Although food safety is a large concern for consumers worldwide, it often takes a back seat to affordability among budget-constrained individuals. For these consumers, food safety is not a priority compared to cost. To ensure the sustainability and long-term effectiveness of food safety interventions, support from authorities is essential. Governments need to increase consumer awareness about food safety issues and make the choice of safer food options more accessible.

Enabling policies and regulations

Local and national authorities can foster a supportive environment by investing in essential infrastructure, capacity building, monitoring, and surveillance activities. In some low-resource settings, food safety laws are either nonexistent or not applicable to informal contexts. Implementing tailored policies and regulations for bushmeat, particularly for high-risk settings, can improve hygiene efforts. Establishing recognition programs for businesses that achieve notable improvements in food safety can inspire others to follow their lead. Additionally, promoting alternative protein sources by providing access to affordable, nutritious food options and supporting sustainable agricultural practices can help to reduce bushmeat reliance.

The role of One Health

Bushmeat is a key resource for many rural communities. In Africa, the annual harvest, estimated between 1 and 5 million metric tonnes, is substantial compared to the continent’s livestock production of about 14 million metric tonnes per year [10]. Climate change may further increase reliance on bushmeat as a food source. Any proposed changes to bushmeat practices must consider these social, economic, and environmental factors. The One Health approach promotes collaboration among public health authorities, veterinarians, wildlife experts, environmental scientists, and community leaders, enabling balanced measures to reduce transmission at the animal-human-environmental interface [2].

As countries plan their responses to mpox, three key considerations should be kept in mind. First, it is important to recognize that bushmeat is a crucial part of many communities' lives and contributes to their health and well-being. Second, responses should be developed with input from local communities to minimize any impacts of voluntary behavior changes, which will increase the chances of successful adoption; the One Health approach can help with this by bringing different actors together. Lastly, high-income countries should lead by not only sharing knowledge but also boosting funding for global health initiatives, as this investment can substantially reduce the risk of future outbreaks.

A proposed pilot intervention

We propose a pilot project using the “three-legged stool” approach and leveraging One Health collaboration. First, identify a high-risk area for spillover and one amenable to interventions through epidemiological risk-targeting and socio-cultural characterization.
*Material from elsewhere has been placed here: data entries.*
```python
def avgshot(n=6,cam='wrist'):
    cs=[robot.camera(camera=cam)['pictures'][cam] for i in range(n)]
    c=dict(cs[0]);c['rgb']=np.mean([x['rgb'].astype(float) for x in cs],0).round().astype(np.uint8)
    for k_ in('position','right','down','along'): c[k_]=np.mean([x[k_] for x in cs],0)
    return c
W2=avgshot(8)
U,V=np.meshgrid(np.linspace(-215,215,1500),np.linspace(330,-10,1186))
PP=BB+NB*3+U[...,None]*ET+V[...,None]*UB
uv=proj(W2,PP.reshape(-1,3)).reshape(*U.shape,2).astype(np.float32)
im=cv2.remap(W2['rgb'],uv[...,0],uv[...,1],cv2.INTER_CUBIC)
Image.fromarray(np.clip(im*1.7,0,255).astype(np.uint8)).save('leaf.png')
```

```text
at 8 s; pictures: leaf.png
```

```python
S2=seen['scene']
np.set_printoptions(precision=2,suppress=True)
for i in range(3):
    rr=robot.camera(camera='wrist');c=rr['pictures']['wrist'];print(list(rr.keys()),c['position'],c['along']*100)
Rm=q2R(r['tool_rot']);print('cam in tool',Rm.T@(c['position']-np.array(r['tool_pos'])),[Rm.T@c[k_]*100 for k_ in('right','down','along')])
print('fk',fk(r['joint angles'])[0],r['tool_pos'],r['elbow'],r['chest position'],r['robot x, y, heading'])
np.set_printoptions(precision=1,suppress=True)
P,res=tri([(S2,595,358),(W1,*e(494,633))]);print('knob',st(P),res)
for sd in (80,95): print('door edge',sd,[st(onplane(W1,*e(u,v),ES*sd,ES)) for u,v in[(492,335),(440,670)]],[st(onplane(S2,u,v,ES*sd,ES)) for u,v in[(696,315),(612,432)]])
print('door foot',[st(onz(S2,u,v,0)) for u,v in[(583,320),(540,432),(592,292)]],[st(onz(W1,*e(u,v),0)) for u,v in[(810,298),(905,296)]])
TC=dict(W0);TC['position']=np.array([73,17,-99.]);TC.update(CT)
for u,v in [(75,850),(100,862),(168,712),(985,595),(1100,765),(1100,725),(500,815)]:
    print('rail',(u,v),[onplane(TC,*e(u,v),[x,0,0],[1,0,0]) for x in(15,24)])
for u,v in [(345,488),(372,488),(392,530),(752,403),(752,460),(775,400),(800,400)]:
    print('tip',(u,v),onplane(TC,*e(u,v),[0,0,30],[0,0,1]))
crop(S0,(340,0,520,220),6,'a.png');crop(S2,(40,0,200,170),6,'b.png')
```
Next, develop a proof-of-concept that includes (a) intensive sensitization and training for communities and local authorities; (b) providing subsidies to high bushmeat users for purchasing livestock or other alternative products, with subsidies linked to measurable improvements in biodiversity and reductions in hunting; and (c) engaging national decision-makers to secure buy-in. If successful, we suggest further refinement to maximize benefits, minimize costs, and extend the approach.